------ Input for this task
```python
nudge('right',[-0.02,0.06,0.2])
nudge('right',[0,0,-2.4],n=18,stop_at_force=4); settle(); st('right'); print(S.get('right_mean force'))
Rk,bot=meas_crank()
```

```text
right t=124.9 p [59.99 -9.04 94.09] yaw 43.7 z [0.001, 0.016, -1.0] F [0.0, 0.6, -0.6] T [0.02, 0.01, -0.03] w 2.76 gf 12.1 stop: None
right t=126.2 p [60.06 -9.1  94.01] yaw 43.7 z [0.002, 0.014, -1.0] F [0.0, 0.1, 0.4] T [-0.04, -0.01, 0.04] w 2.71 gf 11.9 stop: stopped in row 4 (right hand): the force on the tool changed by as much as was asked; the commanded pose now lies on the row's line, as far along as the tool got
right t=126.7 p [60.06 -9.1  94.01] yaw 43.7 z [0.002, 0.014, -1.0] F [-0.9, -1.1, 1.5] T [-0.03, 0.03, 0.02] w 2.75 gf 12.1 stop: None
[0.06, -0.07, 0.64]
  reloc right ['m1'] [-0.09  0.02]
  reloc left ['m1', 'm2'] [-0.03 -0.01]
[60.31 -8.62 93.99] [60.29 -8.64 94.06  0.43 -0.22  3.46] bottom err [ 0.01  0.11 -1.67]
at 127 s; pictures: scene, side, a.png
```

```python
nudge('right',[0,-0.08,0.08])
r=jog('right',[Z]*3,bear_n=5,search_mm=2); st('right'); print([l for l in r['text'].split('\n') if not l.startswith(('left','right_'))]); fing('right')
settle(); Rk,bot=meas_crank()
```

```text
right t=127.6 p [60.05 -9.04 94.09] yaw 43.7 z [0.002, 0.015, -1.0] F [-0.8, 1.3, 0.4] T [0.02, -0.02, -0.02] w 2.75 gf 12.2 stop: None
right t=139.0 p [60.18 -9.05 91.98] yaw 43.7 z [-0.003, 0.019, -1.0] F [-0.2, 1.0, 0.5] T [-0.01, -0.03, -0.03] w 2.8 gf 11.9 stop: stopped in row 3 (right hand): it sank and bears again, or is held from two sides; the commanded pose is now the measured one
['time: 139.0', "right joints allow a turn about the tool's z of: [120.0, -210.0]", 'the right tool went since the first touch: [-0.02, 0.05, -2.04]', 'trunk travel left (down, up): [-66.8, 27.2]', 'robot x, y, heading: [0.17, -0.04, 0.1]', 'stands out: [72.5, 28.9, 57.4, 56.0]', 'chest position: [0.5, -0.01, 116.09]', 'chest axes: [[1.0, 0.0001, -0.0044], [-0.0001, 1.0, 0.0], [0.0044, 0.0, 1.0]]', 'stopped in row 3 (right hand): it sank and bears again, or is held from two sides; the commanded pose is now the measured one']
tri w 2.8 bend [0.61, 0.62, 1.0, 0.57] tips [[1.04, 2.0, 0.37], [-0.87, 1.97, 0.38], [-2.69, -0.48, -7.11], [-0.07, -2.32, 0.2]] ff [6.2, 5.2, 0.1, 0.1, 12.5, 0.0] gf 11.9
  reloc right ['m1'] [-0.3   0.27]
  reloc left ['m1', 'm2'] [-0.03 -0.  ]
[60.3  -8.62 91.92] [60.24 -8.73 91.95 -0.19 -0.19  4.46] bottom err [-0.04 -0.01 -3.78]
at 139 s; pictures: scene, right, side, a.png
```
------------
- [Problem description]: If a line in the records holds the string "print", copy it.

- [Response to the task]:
nudge('right',[0,0,-2.4],n=18,stop_at_force=4); settle(); st('right'); print(S.get('right_mean force'))
r=jog('right',[Z]*3,bear_n=5,search_mm=2); st('right'); print([l for l in r['text'].split('\n') if not l.startswith(('left','right_'))]); fing('right')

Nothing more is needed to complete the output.